En esta casa, repleta de libros y espejos, te busqué incansablemente. Incapaz de plasmar tu esencia en mis propias letras, me sumergí en las ajenas en un intento desesperado de encontrar algo que resistiera al vacío que dejaste. Anhelaba un atisbo de tu sonrisa, una mirada que retuviera el alma de tus ojos. Sin embargo, no existen palabras capaces de converger contigo, de capturar tu esencia. No hallé rincón alguno que reflejara la serenidad de tu rostro. Me perdí en universos paralelos, en mundos mágicos y realidades desgarradoras, en la prosa poética y en añejos dramas, en todos ellos; tu ausencia. Eres un eco perdido en nuevos abismos que aún conservan recuerdos (casi Proustianos) de aromas que no he vuelto a percibir.
El recuerdo se transformó en nostalgia, pero no una nostalgia común. No era la añoranza por un lugar, una época o una melodía olvidada. Era una nostalgia más profunda, más esencial, un espejo que reflejaba mi propio vacío.

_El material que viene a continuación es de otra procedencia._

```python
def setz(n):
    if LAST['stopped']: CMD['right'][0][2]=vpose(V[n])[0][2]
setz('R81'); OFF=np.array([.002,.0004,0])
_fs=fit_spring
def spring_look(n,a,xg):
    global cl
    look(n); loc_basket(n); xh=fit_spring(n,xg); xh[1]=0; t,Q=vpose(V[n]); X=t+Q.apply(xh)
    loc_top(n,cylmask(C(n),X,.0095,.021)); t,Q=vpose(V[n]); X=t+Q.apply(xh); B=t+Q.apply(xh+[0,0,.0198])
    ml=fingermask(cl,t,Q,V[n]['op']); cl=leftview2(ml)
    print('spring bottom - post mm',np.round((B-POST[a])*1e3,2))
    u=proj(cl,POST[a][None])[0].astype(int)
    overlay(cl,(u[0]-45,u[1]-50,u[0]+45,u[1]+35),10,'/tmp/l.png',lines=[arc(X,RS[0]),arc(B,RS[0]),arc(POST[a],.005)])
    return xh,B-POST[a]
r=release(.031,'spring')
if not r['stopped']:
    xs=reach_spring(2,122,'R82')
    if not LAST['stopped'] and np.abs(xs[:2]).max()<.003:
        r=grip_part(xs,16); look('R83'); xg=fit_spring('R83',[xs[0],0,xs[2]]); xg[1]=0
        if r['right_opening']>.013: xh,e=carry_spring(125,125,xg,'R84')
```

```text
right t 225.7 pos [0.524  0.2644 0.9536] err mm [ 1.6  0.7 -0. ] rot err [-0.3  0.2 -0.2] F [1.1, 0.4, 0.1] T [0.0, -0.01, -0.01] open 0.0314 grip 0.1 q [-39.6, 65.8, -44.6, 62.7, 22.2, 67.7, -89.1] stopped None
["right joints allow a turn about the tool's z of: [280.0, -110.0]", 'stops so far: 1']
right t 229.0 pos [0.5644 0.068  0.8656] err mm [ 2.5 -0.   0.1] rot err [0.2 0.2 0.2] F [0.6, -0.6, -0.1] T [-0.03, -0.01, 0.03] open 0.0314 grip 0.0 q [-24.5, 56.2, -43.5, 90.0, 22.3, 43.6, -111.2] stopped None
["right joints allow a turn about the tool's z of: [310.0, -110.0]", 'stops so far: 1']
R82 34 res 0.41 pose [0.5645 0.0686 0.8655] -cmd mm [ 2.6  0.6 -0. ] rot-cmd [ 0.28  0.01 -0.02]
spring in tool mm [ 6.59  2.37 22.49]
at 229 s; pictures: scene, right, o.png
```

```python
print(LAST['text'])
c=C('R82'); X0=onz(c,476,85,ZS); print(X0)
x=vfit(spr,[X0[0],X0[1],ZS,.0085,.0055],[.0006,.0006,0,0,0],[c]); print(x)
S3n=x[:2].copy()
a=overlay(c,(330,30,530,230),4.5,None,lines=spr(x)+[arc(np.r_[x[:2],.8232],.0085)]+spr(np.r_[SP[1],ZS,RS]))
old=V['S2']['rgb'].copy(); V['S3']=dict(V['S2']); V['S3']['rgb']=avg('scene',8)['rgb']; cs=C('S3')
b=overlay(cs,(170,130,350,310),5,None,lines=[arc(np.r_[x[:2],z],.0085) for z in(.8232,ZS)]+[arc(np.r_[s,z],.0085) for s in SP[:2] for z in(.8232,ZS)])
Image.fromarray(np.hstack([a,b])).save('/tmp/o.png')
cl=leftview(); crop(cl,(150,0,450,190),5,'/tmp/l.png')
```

Busqué tu rostro en las mujeres que transitaban la calle, tu voz en el susurro de las conversaciones, tu presencia en habitaciones vacías. Y aunque siempre te encontraba, también siempre te perdía; no estabas en ninguna parte, pero al mismo tiempo, estabas en todas, sabías a locura. Había aprendido a ver el mundo a través de tus ojos, y ahora que te habías ido, el mundo había perdido su color, su música, su sentido. Se había convertido en un laberinto sin centro, un poema sin rima, una luz extinguida.
En mi desesperación, me di cuenta de que me había convertido en las letras que no podía escribir. Aquello que antes explotaba, ahora fluía hacia adentro y, ofuscado y furioso, secuestraba los recuerdos con tu nombre. Me convertí en el protagonista y el lector, el espejo y el reflejo, el laberinto y el camino. Me convertí en la ausencia y la presencia, el silencio y la música, la sombra y la luz. Una tarde muy parecida a esta, te busqué en otras letras, en los latidos de otros universos. Pero tú no estabas allí.